«Киллер Джо» в постановке Явора Гырдева
На программке подзаголовок – «Техас слезам не верит» (привет коллективному бессознательному принимающей стороны). Внутри – выдержка из философской статьи немецкого богослова и участника антинацистского сопротивления Дитриха Бонхеффера о глупости, которая опаснее и страшнее любого зла. Болгарский режиссер Явор Гырдев (фильм «Дзифт», спектакль «Метод Грёнхольма») в спектакле «Киллер Джо» ставит перед собой глобальные вопросы – что есть вина и катарсис для стремительно деградирующего человека.
Американский драматург Трейси Леттс (официант, мойщик посуды, актер, драматург, лауреат «Тони», премии Оливье, Пулитцеровской и Джефф) впервые предстал перед российской публикой, которая уже познакомилась с его адептами – Тарантино, братьями Коэнами и крайне востребованным сейчас на российской сцене Марином МакДонахом. «Киллер Джо» написан аж в 1991 году, хоть и кажется порой «младшим братом» макдонаховских скорбных духом ирландцев.
Кстати, именно Явор Гырдев познакомил некогда российских театралов с именем Мак-Донаха. Так что его новое появление на российской сцене продолжает линию некоего прозападного культуррегентства.
Давний коллега режиссера художник Никола Тороманов выстроил на сцене фургон в натуральную величину, у которого в прологе откидывается всамделишная «четвертая стена», точно приглашая публику заглянуть внутрь кинопавильона (или в пространство 3D – кому как нравится). Ибо режиссер сознательно скрещивает театральный реализм с духом киношного экшена, триллера и даже хоррора. Открытий такой «коктейль» особых не делает, но бодрит, как настоящий энергетик.
Фургон-трейлер, набитый случайной дешевкой, стал постоянным домом для семьи с самой распространенной английской фамилией. Надувной диван, автомобильное кресло, раскладные стульчики, фастфуд в картонках вместо тарелок, биотуалет, которым не преминул воспользоваться пасынок, только что прикрикнувший на полураздетую мачеху...
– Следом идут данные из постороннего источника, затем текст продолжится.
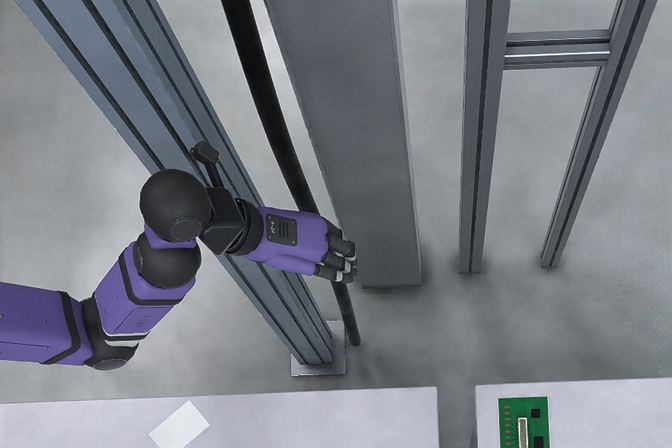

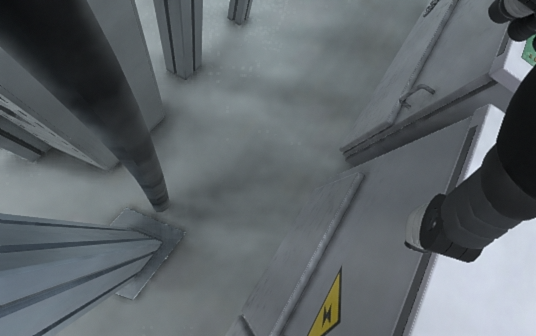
Жизнь свелась к основным инстинктам, мышление – к спонтанным импульсам (тот, кто способен продумать на ход вперед, кажется невозможным интеллектуалом), потребности стали простейшими. Смиты – отец-тряпка (Андрей Фомин), его вторая жена-потаскуха (Елена Морозова), сын-придурок (Александр Новин) и дочка-лунатик (Юлия Пересильд) – затеяли семейное предприятие: заказать маму-алкоголичку, недавно застраховавшую свою жизнь. «Креатив» принадлежал второму мужу мамы, который, видимо, был гораздо лучше осведомлен, кто будет истинным выгодоприобретателем (именно так на юридическом квазиязыке называется получатель страховки). Для осуществления затеянного нанимается некий киллер Джо Купер (Виталий Хаев).
Для экономии сил, средств и мозговых усилий в свободное от киллерства время он работает полицейским (или наоборот). Дурную услугу создателям спектакля это сообщение не окажет, так как все карты выложены заранее, и вот этими краплеными открытыми картами здесь играют в подкидного. Интриги, загадки, неожиданные сюжетные ходы – эти глупости вы оставьте старинному искусству. Мы с вами наблюдаем сцены из жизни насекомых: кто кого пожрет быстрее.
Фомин и Новин играют ровно то, что предложено им драматургом: тряпку-отца и сына, не в пример отцу наделенного жизненной энергией и даже каким-никаким идеалом (освободить свою жизнь от губительных зависимостей и даже спасти сестру-дурочку, которую он только что использовал в грязной игре, подложив ее копу в качестве залога). Вот вам доказательство: наличие идеала при отсутствии мозгов – страшная штука. Елена Морозова скользит по грани между слишком заземленной, расчетливой потаскушкой и загадочной незнакомкой: это сочетание несочетаемого всегда вызывает в ней интерес. Точнее всего вкус к жанру «почерневшей от страха комедии» чувствуют Юлия Пересильд (ее героиня – нежная бестия, ласковая идиотка, совершенно потерявшая все системы координат, возвращает себе чувство реальности, паля из пистолета в своих родных) и Виталий Хаев, сыгравший помимо всех киношных цитат воландову горечь о человеческой природе.
Но сам режиссер, умно рассуждающий – то ли хитрый жанр ускользнул из его рук, то ли реальных прототипов у Смитов стало так много, что смеяться над ними расхотелось.